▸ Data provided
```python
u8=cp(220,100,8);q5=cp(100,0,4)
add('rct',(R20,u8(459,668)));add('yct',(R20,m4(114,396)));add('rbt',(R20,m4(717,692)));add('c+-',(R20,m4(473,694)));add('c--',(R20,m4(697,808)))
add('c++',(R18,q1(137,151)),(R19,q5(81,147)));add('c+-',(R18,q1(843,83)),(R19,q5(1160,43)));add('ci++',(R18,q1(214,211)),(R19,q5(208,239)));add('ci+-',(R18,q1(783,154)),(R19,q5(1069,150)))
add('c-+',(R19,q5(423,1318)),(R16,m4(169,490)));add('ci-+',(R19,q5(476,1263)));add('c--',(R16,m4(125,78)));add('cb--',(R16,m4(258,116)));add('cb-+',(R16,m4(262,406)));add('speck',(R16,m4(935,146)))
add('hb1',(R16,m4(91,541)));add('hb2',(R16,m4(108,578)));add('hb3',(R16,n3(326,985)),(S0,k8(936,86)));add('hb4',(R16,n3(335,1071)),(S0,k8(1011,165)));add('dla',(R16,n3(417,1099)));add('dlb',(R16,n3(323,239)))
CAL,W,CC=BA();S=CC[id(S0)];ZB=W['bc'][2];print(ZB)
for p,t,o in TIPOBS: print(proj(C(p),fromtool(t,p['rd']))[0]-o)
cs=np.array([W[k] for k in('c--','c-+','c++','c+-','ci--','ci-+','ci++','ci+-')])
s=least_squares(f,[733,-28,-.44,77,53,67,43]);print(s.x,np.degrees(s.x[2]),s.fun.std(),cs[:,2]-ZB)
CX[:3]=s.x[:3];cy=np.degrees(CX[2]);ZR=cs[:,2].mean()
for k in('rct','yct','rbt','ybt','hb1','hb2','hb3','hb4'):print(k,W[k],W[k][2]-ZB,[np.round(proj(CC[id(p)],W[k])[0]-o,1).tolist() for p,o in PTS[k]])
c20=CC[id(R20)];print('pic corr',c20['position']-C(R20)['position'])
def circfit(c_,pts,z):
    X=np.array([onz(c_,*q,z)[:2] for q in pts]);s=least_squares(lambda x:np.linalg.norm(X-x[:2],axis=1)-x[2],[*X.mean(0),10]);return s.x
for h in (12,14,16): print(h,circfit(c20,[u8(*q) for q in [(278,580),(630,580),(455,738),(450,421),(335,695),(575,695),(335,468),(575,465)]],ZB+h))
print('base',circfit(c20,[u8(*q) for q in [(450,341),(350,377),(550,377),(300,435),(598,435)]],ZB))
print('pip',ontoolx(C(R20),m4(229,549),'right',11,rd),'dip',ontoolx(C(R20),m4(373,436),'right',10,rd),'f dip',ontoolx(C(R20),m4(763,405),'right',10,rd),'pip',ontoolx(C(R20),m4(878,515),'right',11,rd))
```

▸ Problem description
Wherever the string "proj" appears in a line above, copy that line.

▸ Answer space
for p,t,o in TIPOBS: print(proj(C(p),fromtool(t,p['rd']))[0]-o)
for k in('rct','yct','rbt','ybt','hb1','hb2','hb3','hb4'):print(k,W[k],W[k][2]-ZB,[np.round(proj(CC[id(p)],W[k])[0]-o,1).tolist() for p,o in PTS[k]])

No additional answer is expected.